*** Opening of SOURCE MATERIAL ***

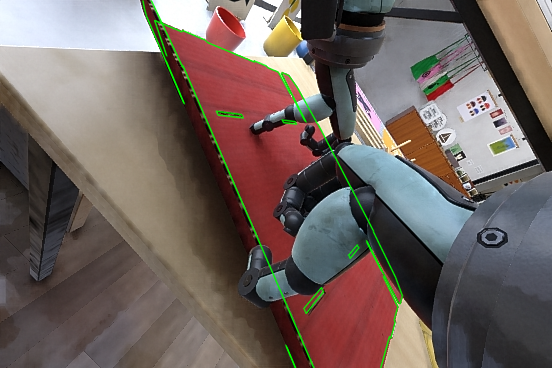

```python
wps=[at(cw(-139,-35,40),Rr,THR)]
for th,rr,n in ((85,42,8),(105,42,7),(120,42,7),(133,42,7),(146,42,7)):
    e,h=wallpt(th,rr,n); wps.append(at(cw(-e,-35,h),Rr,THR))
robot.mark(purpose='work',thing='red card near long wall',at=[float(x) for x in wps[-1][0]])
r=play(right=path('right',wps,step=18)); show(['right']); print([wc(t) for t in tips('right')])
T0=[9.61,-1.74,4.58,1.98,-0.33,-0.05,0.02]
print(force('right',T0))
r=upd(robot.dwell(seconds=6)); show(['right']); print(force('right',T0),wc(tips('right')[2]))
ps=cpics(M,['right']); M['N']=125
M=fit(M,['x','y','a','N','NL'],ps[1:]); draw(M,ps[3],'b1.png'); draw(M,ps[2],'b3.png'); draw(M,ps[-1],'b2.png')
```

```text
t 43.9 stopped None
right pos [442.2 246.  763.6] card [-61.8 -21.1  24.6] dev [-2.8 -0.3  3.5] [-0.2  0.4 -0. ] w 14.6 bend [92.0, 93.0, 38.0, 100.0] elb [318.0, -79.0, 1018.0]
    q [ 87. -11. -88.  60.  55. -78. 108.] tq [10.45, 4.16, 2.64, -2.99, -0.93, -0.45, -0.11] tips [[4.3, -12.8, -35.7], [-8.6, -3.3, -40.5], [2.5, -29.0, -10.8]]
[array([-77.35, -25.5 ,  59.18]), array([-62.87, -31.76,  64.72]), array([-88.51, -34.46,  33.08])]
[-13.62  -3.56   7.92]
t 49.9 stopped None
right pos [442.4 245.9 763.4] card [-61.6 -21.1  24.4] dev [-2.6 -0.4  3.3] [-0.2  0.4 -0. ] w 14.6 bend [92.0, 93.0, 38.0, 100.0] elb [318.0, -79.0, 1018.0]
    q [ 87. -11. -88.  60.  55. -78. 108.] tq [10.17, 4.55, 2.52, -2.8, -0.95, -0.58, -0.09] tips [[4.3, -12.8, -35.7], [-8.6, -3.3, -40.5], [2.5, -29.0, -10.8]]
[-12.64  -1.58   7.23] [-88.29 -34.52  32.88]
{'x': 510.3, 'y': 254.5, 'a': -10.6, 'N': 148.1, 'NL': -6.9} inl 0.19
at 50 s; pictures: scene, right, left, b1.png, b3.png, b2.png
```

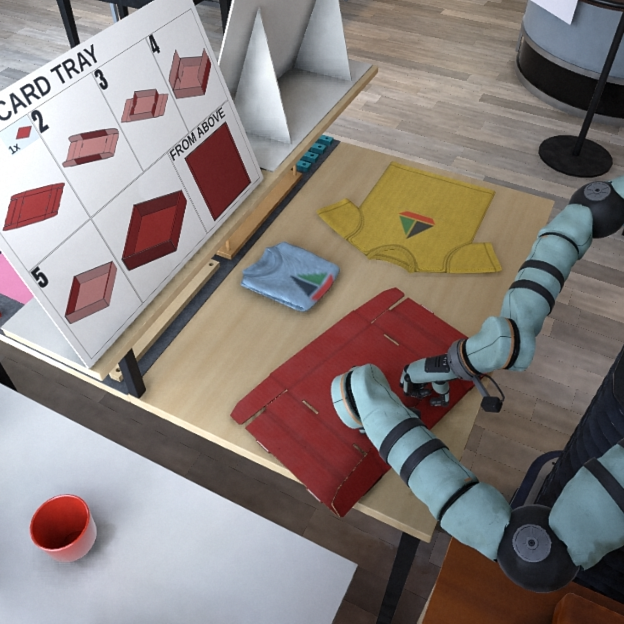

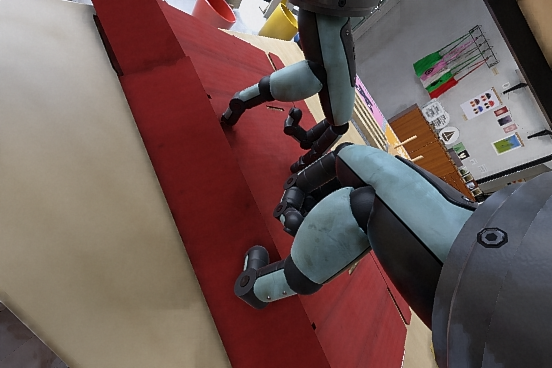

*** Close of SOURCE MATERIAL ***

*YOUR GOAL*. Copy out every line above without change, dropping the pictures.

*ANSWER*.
```python
wps=[at(cw(-139,-35,40),Rr,THR)]
for th,rr,n in ((85,42,8),(105,42,7),(120,42,7),(133,42,7),(146,42,7)):
    e,h=wallpt(th,rr,n); wps.append(at(cw(-e,-35,h),Rr,THR))
robot.mark(purpose='work',thing='red card near long wall',at=[float(x) for x in wps[-1][0]])
r=play(right=path('right',wps,step=18)); show(['right']); print([wc(t) for t in tips('right')])
T0=[9.61,-1.74,4.58,1.98,-0.33,-0.05,0.02]
print(force('right',T0))
r=upd(robot.dwell(seconds=6)); show(['right']); print(force('right',T0),wc(tips('right')[2]))
ps=cpics(M,['right']); M['N']=125
M=fit(M,['x','y','a','N','NL'],ps[1:]); draw(M,ps[3],'b1.png'); draw(M,ps[2],'b3.png'); draw(M,ps[-1],'b2.png')
```

```text
t 43.9 stopped None
right pos [442.2 246.  763.6] card [-61.8 -21.1  24.6] dev [-2.8 -0.3  3.5] [-0.2  0.4 -0. ] w 14.6 bend [92.0, 93.0, 38.0, 100.0] elb [318.0, -79.0, 1018.0]
    q [ 87. -11. -88.  60.  55. -78. 108.] tq [10.45, 4.16, 2.64, -2.99, -0.93, -0.45, -0.11] tips [[4.3, -12.8, -35.7], [-8.6, -3.3, -40.5], [2.5, -29.0, -10.8]]
[array([-77.35, -25.5 ,  59.18]), array([-62.87, -31.76,  64.72]), array([-88.51, -34.46,  33.08])]
[-13.62  -3.56   7.92]
t 49.9 stopped None
right pos [442.4 245.9 763.4] card [-61.6 -21.1  24.4] dev [-2.6 -0.4  3.3] [-0.2  0.4 -0. ] w 14.6 bend [92.0, 93.0, 38.0, 100.0] elb [318.0, -79.0, 1018.0]
    q [ 87. -11. -88.  60.  55. -78. 108.] tq [10.17, 4.55, 2.52, -2.8, -0.95, -0.58, -0.09] tips [[4.3, -12.8, -35.7], [-8.6, -3.3, -40.5], [2.5, -29.0, -10.8]]
[-12.64  -1.58   7.23] [-88.29 -34.52  32.88]
{'x': 510.3, 'y': 254.5, 'a': -10.6, 'N': 148.1, 'NL': -6.9} inl 0.19
at 50 s; pictures: scene, right, left, b1.png, b3.png, b2.png
```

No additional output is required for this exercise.